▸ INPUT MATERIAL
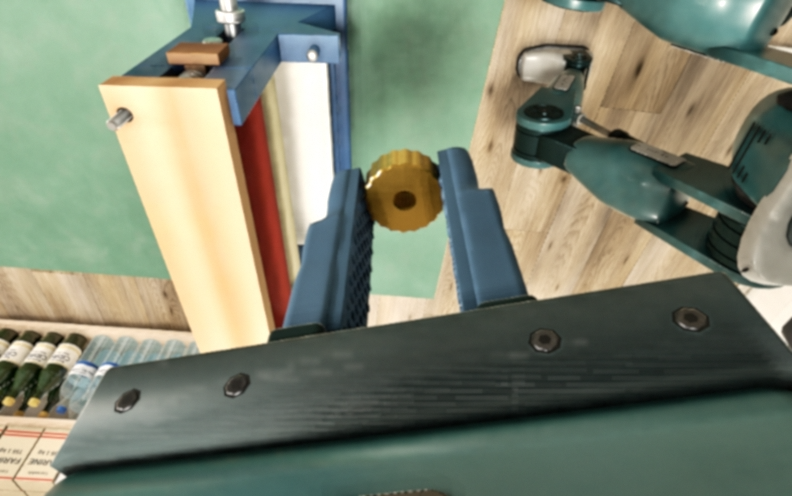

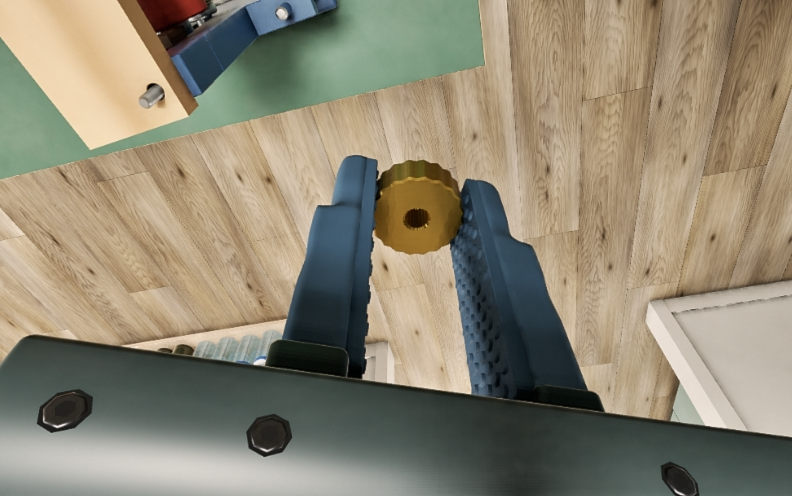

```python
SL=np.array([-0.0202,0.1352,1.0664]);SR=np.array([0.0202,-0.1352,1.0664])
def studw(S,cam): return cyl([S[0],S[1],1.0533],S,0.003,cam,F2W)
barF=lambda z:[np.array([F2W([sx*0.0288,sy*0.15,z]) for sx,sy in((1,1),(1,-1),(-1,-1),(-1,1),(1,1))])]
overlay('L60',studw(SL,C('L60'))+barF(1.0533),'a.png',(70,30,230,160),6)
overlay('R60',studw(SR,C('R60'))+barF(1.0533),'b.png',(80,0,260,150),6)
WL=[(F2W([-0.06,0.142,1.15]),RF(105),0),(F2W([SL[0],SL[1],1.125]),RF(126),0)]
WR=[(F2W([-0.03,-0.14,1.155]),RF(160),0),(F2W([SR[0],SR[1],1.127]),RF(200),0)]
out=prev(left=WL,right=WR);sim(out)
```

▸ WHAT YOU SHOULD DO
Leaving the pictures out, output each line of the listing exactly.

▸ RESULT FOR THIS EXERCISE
```python
SL=np.array([-0.0202,0.1352,1.0664]);SR=np.array([0.0202,-0.1352,1.0664])
def studw(S,cam): return cyl([S[0],S[1],1.0533],S,0.003,cam,F2W)
barF=lambda z:[np.array([F2W([sx*0.0288,sy*0.15,z]) for sx,sy in((1,1),(1,-1),(-1,-1),(-1,1),(1,1))])]
overlay('L60',studw(SL,C('L60'))+barF(1.0533),'a.png',(70,30,230,160),6)
overlay('R60',studw(SR,C('R60'))+barF(1.0533),'b.png',(80,0,260,150),6)
WL=[(F2W([-0.06,0.142,1.15]),RF(105),0),(F2W([SL[0],SL[1],1.125]),RF(126),0)]
WR=[(F2W([-0.03,-0.14,1.155]),RF(160),0),(F2W([SR[0],SR[1],1.127]),RF(200),0)]
out=prev(left=WL,right=WR);sim(out)
```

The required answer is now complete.